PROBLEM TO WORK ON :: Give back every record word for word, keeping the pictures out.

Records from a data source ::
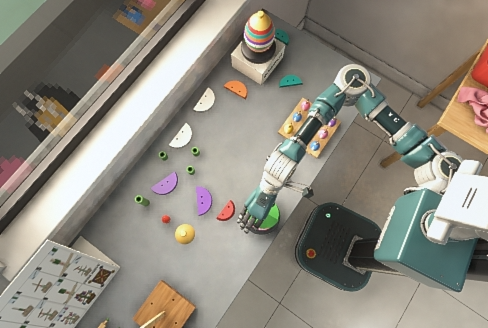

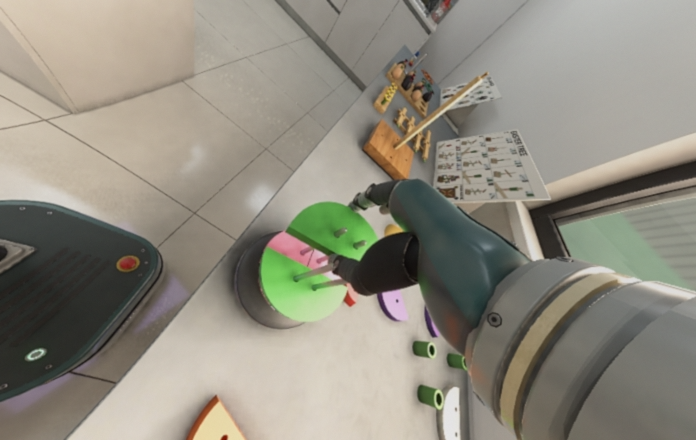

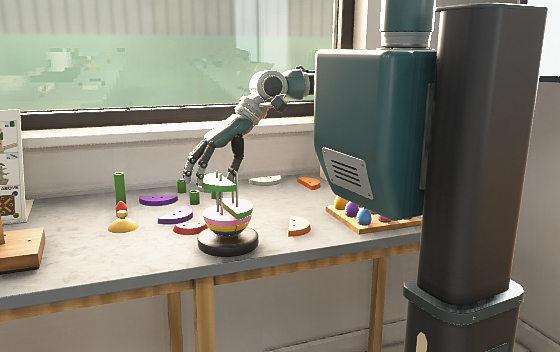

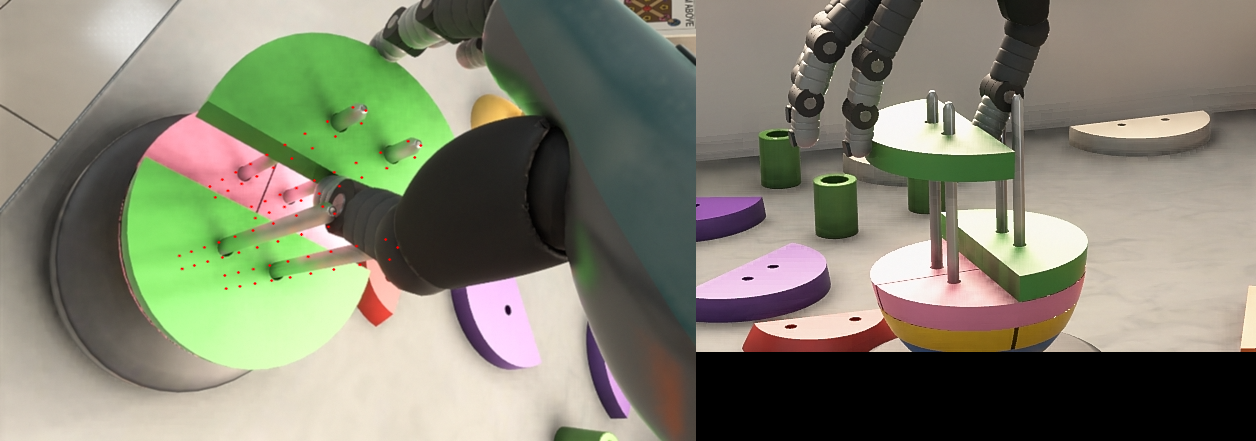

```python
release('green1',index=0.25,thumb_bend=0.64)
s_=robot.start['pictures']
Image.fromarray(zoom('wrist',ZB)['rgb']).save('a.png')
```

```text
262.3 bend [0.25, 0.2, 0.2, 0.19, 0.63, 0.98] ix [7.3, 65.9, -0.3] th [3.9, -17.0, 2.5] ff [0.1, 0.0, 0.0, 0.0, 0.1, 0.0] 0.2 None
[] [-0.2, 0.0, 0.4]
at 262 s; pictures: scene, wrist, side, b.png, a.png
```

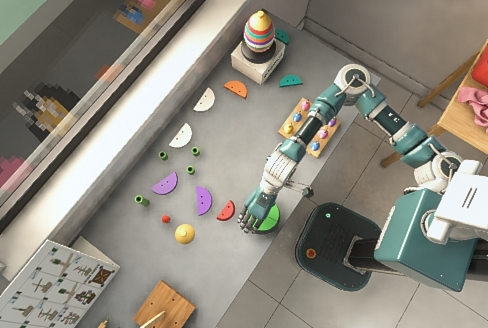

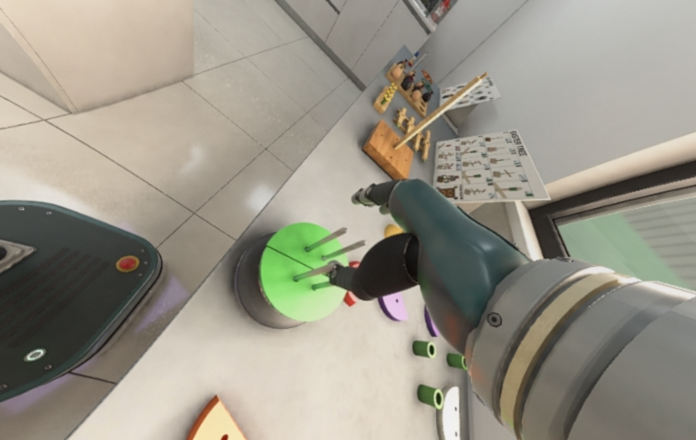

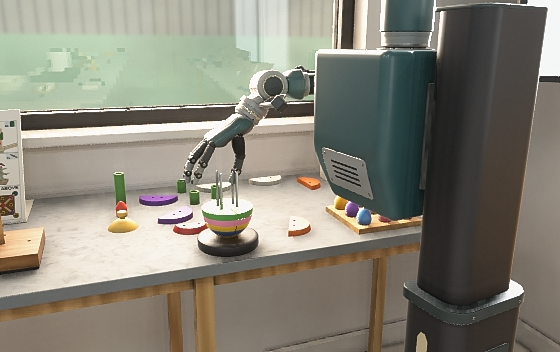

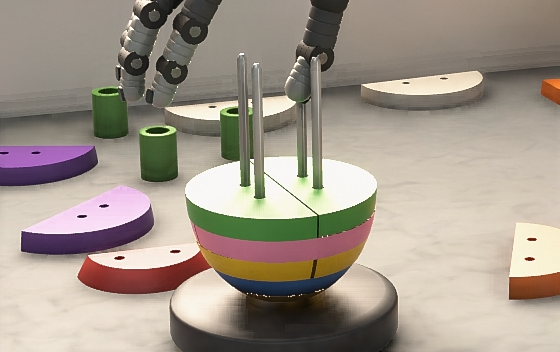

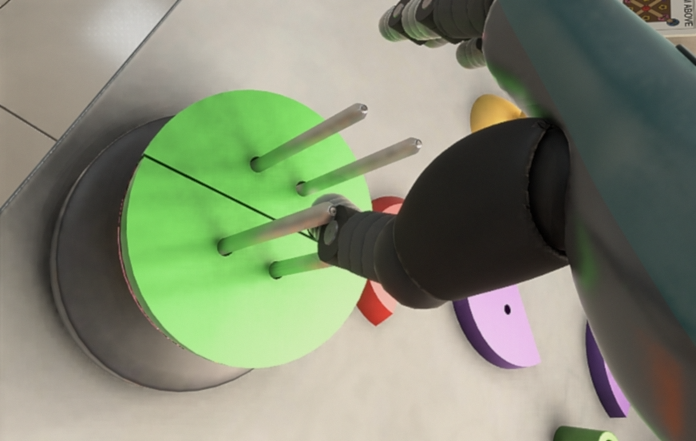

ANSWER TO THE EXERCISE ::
```python
release('green1',index=0.25,thumb_bend=0.64)
s_=robot.start['pictures']
Image.fromarray(zoom('wrist',ZB)['rgb']).save('a.png')
```

```text
262.3 bend [0.25, 0.2, 0.2, 0.19, 0.63, 0.98] ix [7.3, 65.9, -0.3] th [3.9, -17.0, 2.5] ff [0.1, 0.0, 0.0, 0.0, 0.1, 0.0] 0.2 None
[] [-0.2, 0.0, 0.4]
at 262 s; pictures: scene, wrist, side, b.png, a.png
```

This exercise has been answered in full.